第8話 原作知識でおれは変わる

 そんな折、レイ・ウォーカーが戻ってきた。こちらの動きを察知しているかのように。


「レイ、やることができた。おれたちは帰るぞ」

「ああ。またなにか困り事があれば、このレイ・ウォーカーにお任せを」


 煙たく薄暗い部屋から出ていき、ふたりは外へ出る。

 相変わらずパトカーはサイレンを鳴らしているし、発砲音は至るところで聴こえてくる。


「あの男、嫌いだわ」


 ただ、ルキアはこの街に慣れきっている。自分に危害が及ばなければなんだって良いのだろう。

 カルエは肩をすくめ、苦笑いを浮かべた。


「そんな気がしてたよ。さて、早いところブラッドハウンズとブルームーンの抗争を傍観しよう」


 *


 ウィング・シティにも富裕層はいる。もっとも、ほとんどは悪事でカネを稼いだ者たちだ。でなければ、警察も消防隊もまともに機能していないこの街に暮らす理由がない。

 というわけで、夜遊びの時間だ。カルエとルキア30階建てのタワーマンションに来ていた。思わず見上げてしまう高さである。


「良い隠れ家だな。あの暴力主義者どものドンがいるとは思えない」

「まあ、私たちのやることも暴力主義だけどね」


 カルエとルキアは黒いバイク用のヘルメットを被り、スーツを着用している。黒いスーツの内側には、M2011という最新のハンドガンが入っており、威力は申し分ない。


「さて、ルキア。シックス・センスを試す時間だよ」

「なんだか貴方、言葉遣いが変わったわね……。まあ別に良いけど」


 まあ、勘付かれるのは仕方ない。暴かれることもないだろう。もし露呈しても、なにか問題があるとも思えない。

 と、考えを巡らせていると、


「護衛は2人ね。あのリムジンの中で待機してる。先に潰しとく?」

「いや、騒ぎを起こしたらあの野郎も気づくはずだ。降りてきたら始めよう」


 そんなわけで、ふたりはブラッドハウンズのボスが降りてくるのを待つ。


「ねえ、カルエ」

「なに?」

「貴方やっぱり変わったわよ。中の人格が誰かに乗っ取られてるみたい。計画を立ててその通りに動くなんて、貴方らしくないもの」


 カルエ・キャベンディッシュというキャラクターは、無鉄砲が売りだ。良く言えば度胸がある。悪く言えば脳筋。

 そんなカルエが、いきなり順序を立て始めたことを怪訝に思っているのだろう。カルエは(原作ではラスボス候補にもあげられていた)オルタナなんて知っているわけがないことも相まって、ルキアがそう思うのも無理はない。

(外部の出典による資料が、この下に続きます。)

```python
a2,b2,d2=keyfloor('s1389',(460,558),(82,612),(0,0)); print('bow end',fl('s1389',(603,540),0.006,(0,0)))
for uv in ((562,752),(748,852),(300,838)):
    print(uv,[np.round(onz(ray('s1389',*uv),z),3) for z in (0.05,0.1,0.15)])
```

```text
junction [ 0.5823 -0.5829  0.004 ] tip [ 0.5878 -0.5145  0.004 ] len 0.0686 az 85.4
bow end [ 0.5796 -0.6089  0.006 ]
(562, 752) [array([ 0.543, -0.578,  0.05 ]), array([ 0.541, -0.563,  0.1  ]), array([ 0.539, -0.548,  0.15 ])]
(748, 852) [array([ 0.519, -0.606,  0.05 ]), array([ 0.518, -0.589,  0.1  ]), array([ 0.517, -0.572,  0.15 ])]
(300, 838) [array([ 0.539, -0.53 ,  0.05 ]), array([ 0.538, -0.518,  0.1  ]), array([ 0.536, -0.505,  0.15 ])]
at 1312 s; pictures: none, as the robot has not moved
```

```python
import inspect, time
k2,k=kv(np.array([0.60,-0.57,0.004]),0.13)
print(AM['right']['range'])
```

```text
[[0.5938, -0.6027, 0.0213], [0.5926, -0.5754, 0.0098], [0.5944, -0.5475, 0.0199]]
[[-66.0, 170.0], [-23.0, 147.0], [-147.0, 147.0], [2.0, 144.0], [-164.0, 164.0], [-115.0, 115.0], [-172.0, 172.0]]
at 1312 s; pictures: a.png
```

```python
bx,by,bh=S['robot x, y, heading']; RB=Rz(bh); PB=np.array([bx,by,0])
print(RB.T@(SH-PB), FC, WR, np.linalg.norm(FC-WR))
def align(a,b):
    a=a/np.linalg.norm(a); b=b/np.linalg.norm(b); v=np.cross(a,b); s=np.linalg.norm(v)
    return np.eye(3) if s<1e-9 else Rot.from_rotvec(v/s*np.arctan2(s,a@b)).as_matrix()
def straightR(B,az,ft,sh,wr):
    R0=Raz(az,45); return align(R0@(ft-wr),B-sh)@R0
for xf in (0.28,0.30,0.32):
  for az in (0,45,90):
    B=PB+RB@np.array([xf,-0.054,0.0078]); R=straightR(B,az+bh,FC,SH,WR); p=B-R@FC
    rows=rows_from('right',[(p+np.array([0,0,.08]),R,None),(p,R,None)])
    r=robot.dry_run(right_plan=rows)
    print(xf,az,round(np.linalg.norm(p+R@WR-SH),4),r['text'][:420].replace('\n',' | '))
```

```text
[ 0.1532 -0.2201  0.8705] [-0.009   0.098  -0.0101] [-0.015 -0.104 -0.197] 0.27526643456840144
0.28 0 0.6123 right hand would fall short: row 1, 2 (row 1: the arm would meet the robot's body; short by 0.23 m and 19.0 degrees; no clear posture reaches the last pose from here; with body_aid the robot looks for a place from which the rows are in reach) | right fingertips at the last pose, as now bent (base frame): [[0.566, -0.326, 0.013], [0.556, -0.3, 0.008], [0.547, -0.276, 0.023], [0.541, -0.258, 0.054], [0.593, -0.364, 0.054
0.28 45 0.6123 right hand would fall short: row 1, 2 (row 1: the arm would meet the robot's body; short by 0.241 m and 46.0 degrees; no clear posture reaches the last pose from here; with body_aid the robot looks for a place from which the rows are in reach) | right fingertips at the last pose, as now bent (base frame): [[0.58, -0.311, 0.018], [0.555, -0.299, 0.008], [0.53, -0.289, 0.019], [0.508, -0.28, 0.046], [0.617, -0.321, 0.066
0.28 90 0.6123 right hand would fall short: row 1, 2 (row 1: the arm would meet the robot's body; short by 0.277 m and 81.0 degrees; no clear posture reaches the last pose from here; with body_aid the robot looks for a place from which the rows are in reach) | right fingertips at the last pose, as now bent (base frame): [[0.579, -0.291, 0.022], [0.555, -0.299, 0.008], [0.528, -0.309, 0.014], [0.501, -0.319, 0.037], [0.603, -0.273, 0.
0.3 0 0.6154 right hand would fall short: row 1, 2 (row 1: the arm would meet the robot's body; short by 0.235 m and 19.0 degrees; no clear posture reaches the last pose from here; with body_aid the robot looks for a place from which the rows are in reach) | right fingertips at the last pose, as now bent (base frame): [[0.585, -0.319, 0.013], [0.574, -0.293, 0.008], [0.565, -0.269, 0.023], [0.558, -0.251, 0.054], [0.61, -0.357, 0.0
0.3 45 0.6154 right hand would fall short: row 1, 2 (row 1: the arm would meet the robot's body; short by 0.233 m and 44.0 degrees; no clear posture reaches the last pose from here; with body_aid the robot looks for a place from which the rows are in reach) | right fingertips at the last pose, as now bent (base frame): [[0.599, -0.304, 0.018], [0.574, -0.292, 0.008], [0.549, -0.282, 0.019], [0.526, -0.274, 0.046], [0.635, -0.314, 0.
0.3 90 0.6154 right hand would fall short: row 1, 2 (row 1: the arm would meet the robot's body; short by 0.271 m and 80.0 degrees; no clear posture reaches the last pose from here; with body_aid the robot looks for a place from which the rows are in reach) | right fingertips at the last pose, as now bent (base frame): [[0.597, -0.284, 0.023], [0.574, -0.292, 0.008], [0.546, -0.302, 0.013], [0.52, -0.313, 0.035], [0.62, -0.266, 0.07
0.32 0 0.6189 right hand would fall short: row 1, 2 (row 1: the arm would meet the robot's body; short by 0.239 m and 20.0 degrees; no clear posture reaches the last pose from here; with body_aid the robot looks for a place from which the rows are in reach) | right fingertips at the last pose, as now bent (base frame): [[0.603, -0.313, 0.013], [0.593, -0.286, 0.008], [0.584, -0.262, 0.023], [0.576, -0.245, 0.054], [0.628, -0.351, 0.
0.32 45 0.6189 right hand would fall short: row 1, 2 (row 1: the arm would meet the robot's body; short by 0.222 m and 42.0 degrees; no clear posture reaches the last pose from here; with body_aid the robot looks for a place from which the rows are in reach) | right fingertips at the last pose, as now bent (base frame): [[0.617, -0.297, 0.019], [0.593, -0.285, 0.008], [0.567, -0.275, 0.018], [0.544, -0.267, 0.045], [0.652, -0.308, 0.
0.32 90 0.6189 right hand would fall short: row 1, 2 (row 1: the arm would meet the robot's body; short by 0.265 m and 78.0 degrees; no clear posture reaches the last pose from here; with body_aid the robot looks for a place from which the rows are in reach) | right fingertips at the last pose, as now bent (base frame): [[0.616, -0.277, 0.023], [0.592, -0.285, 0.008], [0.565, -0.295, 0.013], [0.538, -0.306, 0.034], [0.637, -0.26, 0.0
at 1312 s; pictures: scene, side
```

「人間は変わり続けないと退化してくだけだぜ? おれだってしっかり成り上がりたいんだよ。もしこの世界に原作があるのなら、それすらもぶっ壊してさ」

「……ようやく貴方らしい言い草になったわね。それらしく振る舞ってるとも言えるけれど」

「どっちでも問題ないさ。で? ターゲットはいつ来そう?」

「もうエレベーターで降りてきてるわ。近づく?」

「そうだな」


 カルエとルキアは、ヘルメットの黒いシールドをおろし、脚をかがめて標的のもとへ詰め寄っていく。